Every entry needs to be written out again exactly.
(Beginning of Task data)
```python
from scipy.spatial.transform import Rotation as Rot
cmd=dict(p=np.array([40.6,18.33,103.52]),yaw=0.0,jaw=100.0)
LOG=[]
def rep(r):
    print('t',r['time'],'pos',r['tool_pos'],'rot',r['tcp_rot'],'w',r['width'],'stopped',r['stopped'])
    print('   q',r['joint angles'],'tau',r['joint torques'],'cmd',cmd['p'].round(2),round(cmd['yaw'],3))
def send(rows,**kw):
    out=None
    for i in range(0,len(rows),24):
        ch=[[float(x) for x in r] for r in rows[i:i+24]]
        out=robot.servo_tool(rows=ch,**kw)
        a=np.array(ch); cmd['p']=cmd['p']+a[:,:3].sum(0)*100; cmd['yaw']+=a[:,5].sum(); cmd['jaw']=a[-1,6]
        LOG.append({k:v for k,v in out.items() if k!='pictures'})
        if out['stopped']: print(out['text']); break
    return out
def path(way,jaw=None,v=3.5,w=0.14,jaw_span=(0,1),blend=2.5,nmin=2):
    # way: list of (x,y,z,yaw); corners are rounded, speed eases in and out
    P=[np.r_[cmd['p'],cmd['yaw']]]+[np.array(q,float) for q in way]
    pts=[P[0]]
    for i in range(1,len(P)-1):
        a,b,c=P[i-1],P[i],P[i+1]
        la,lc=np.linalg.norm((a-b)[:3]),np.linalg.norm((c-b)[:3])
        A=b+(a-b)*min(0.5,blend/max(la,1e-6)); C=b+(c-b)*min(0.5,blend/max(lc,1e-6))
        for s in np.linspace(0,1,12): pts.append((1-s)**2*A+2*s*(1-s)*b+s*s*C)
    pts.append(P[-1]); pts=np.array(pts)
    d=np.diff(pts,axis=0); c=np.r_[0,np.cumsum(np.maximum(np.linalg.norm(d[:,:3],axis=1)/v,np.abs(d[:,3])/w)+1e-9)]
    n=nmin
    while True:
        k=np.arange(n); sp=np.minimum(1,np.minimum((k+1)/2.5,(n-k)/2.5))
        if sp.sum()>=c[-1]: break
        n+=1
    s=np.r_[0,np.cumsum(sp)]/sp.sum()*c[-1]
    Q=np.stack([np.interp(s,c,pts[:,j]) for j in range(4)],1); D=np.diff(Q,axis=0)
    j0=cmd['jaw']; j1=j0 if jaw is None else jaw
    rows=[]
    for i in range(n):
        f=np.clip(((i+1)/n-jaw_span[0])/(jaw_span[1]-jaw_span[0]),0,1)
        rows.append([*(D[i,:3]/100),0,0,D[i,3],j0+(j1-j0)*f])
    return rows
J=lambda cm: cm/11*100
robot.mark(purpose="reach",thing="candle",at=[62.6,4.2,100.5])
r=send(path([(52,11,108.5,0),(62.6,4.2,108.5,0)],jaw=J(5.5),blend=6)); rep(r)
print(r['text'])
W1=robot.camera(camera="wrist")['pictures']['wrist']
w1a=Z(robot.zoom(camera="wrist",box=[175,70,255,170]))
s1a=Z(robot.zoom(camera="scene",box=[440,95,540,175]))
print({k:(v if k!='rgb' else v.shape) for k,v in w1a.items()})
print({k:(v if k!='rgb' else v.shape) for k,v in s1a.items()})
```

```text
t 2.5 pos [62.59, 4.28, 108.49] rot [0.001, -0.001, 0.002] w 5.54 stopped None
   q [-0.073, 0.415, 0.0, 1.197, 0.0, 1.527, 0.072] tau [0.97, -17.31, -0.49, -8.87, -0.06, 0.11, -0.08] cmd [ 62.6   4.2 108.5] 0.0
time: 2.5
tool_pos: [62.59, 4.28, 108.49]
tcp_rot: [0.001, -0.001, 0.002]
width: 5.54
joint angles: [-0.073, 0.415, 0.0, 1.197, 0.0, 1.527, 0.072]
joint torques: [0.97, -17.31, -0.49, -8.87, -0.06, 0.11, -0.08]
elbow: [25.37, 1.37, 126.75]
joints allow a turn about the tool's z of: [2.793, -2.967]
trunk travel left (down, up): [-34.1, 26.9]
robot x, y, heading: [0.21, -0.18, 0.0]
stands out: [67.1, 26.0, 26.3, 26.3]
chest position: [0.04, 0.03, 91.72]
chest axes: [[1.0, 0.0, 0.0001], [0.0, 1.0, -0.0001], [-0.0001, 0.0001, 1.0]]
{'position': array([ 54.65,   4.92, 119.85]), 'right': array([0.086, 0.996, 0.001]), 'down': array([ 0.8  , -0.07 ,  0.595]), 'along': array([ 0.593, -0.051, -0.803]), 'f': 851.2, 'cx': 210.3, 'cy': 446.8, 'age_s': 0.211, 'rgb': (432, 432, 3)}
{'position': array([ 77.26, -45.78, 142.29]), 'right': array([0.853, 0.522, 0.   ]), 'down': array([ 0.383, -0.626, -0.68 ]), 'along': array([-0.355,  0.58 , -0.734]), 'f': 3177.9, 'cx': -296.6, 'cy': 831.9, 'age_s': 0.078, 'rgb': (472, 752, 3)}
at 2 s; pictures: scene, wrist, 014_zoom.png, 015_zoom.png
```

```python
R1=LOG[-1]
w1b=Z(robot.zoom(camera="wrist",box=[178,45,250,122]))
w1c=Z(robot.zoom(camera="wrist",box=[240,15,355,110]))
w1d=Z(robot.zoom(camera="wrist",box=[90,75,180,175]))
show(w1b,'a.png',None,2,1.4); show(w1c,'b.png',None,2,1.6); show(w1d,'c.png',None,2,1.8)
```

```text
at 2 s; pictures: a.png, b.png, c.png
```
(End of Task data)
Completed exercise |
```python
from scipy.spatial.transform import Rotation as Rot
cmd=dict(p=np.array([40.6,18.33,103.52]),yaw=0.0,jaw=100.0)
LOG=[]
def rep(r):
    print('t',r['time'],'pos',r['tool_pos'],'rot',r['tcp_rot'],'w',r['width'],'stopped',r['stopped'])
    print('   q',r['joint angles'],'tau',r['joint torques'],'cmd',cmd['p'].round(2),round(cmd['yaw'],3))
def send(rows,**kw):
    out=None
    for i in range(0,len(rows),24):
        ch=[[float(x) for x in r] for r in rows[i:i+24]]
        out=robot.servo_tool(rows=ch,**kw)
        a=np.array(ch); cmd['p']=cmd['p']+a[:,:3].sum(0)*100; cmd['yaw']+=a[:,5].sum(); cmd['jaw']=a[-1,6]
        LOG.append({k:v for k,v in out.items() if k!='pictures'})
        if out['stopped']: print(out['text']); break
    return out
def path(way,jaw=None,v=3.5,w=0.14,jaw_span=(0,1),blend=2.5,nmin=2):
    # way: list of (x,y,z,yaw); corners are rounded, speed eases in and out
    P=[np.r_[cmd['p'],cmd['yaw']]]+[np.array(q,float) for q in way]
    pts=[P[0]]
    for i in range(1,len(P)-1):
        a,b,c=P[i-1],P[i],P[i+1]
        la,lc=np.linalg.norm((a-b)[:3]),np.linalg.norm((c-b)[:3])
        A=b+(a-b)*min(0.5,blend/max(la,1e-6)); C=b+(c-b)*min(0.5,blend/max(lc,1e-6))
        for s in np.linspace(0,1,12): pts.append((1-s)**2*A+2*s*(1-s)*b+s*s*C)
    pts.append(P[-1]); pts=np.array(pts)
    d=np.diff(pts,axis=0); c=np.r_[0,np.cumsum(np.maximum(np.linalg.norm(d[:,:3],axis=1)/v,np.abs(d[:,3])/w)+1e-9)]
    n=nmin
    while True:
        k=np.arange(n); sp=np.minimum(1,np.minimum((k+1)/2.5,(n-k)/2.5))
        if sp.sum()>=c[-1]: break
        n+=1
    s=np.r_[0,np.cumsum(sp)]/sp.sum()*c[-1]
    Q=np.stack([np.interp(s,c,pts[:,j]) for j in range(4)],1); D=np.diff(Q,axis=0)
    j0=cmd['jaw']; j1=j0 if jaw is None else jaw
    rows=[]
    for i in range(n):
        f=np.clip(((i+1)/n-jaw_span[0])/(jaw_span[1]-jaw_span[0]),0,1)
        rows.append([*(D[i,:3]/100),0,0,D[i,3],j0+(j1-j0)*f])
    return rows
J=lambda cm: cm/11*100
robot.mark(purpose="reach",thing="candle",at=[62.6,4.2,100.5])
r=send(path([(52,11,108.5,0),(62.6,4.2,108.5,0)],jaw=J(5.5),blend=6)); rep(r)
print(r['text'])
W1=robot.camera(camera="wrist")['pictures']['wrist']
w1a=Z(robot.zoom(camera="wrist",box=[175,70,255,170]))
s1a=Z(robot.zoom(camera="scene",box=[440,95,540,175]))
print({k:(v if k!='rgb' else v.shape) for k,v in w1a.items()})
print({k:(v if k!='rgb' else v.shape) for k,v in s1a.items()})
```

```text
t 2.5 pos [62.59, 4.28, 108.49] rot [0.001, -0.001, 0.002] w 5.54 stopped None
   q [-0.073, 0.415, 0.0, 1.197, 0.0, 1.527, 0.072] tau [0.97, -17.31, -0.49, -8.87, -0.06, 0.11, -0.08] cmd [ 62.6   4.2 108.5] 0.0
time: 2.5
tool_pos: [62.59, 4.28, 108.49]
tcp_rot: [0.001, -0.001, 0.002]
width: 5.54
joint angles: [-0.073, 0.415, 0.0, 1.197, 0.0, 1.527, 0.072]
joint torques: [0.97, -17.31, -0.49, -8.87, -0.06, 0.11, -0.08]
elbow: [25.37, 1.37, 126.75]
joints allow a turn about the tool's z of: [2.793, -2.967]
trunk travel left (down, up): [-34.1, 26.9]
robot x, y, heading: [0.21, -0.18, 0.0]
stands out: [67.1, 26.0, 26.3, 26.3]
chest position: [0.04, 0.03, 91.72]
chest axes: [[1.0, 0.0, 0.0001], [0.0, 1.0, -0.0001], [-0.0001, 0.0001, 1.0]]
{'position': array([ 54.65,   4.92, 119.85]), 'right': array([0.086, 0.996, 0.001]), 'down': array([ 0.8  , -0.07 ,  0.595]), 'along': array([ 0.593, -0.051, -0.803]), 'f': 851.2, 'cx': 210.3, 'cy': 446.8, 'age_s': 0.211, 'rgb': (432, 432, 3)}
{'position': array([ 77.26, -45.78, 142.29]), 'right': array([0.853, 0.522, 0.   ]), 'down': array([ 0.383, -0.626, -0.68 ]), 'along': array([-0.355,  0.58 , -0.734]), 'f': 3177.9, 'cx': -296.6, 'cy': 831.9, 'age_s': 0.078, 'rgb': (472, 752, 3)}
at 2 s; pictures: scene, wrist, 014_zoom.png, 015_zoom.png
```

```python
R1=LOG[-1]
w1b=Z(robot.zoom(camera="wrist",box=[178,45,250,122]))
w1c=Z(robot.zoom(camera="wrist",box=[240,15,355,110]))
w1d=Z(robot.zoom(camera="wrist",box=[90,75,180,175]))
show(w1b,'a.png',None,2,1.4); show(w1c,'b.png',None,2,1.6); show(w1d,'c.png',None,2,1.8)
```

```text
at 2 s; pictures: a.png, b.png, c.png
```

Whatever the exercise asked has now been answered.